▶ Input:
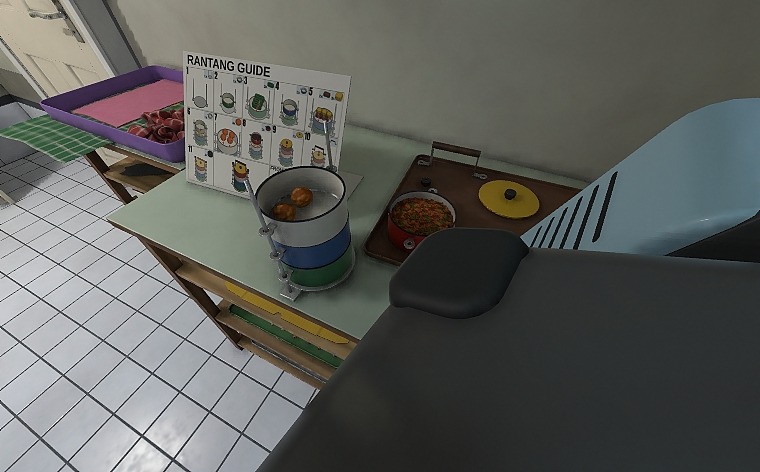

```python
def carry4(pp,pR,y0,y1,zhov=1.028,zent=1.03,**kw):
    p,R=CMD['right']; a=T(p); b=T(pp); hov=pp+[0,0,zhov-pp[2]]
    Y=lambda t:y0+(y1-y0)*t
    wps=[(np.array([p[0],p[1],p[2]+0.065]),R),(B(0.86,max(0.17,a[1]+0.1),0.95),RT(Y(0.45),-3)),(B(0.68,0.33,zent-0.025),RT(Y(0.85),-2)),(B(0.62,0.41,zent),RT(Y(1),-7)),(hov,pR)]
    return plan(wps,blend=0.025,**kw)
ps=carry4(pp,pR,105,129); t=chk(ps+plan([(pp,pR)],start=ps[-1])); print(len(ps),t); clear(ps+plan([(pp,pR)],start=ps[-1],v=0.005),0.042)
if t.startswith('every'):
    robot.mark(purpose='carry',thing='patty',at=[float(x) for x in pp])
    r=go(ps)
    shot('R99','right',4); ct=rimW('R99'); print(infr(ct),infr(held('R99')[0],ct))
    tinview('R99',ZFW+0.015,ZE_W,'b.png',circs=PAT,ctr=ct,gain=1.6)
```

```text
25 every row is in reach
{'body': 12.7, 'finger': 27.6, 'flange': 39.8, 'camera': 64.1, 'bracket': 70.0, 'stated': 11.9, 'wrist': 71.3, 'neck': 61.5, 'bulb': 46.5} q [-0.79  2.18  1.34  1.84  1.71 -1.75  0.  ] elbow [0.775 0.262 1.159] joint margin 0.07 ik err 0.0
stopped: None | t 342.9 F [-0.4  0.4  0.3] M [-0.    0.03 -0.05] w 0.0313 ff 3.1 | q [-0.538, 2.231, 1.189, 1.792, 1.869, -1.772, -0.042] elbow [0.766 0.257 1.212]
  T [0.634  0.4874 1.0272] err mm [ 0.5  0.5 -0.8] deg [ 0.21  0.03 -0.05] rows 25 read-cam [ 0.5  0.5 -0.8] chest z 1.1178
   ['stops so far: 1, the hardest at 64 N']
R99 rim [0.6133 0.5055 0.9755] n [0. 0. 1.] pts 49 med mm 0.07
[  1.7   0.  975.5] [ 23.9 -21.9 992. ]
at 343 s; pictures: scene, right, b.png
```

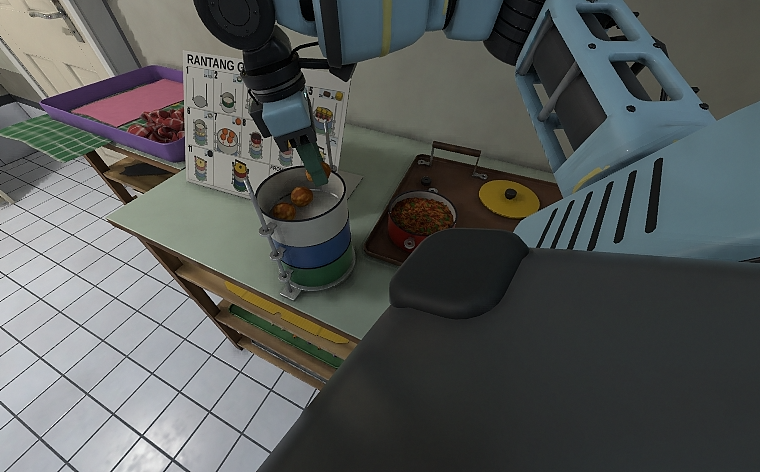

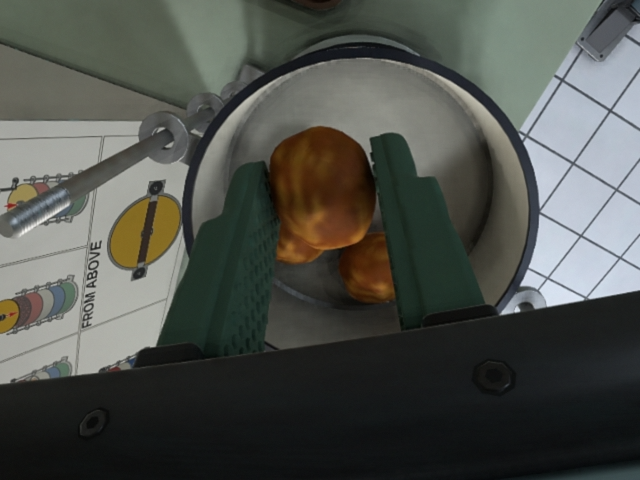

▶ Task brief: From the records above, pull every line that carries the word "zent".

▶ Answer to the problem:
def carry4(pp,pR,y0,y1,zhov=1.028,zent=1.03,**kw):
    wps=[(np.array([p[0],p[1],p[2]+0.065]),R),(B(0.86,max(0.17,a[1]+0.1),0.95),RT(Y(0.45),-3)),(B(0.68,0.33,zent-0.025),RT(Y(0.85),-2)),(B(0.62,0.41,zent),RT(Y(1),-7)),(hov,pR)]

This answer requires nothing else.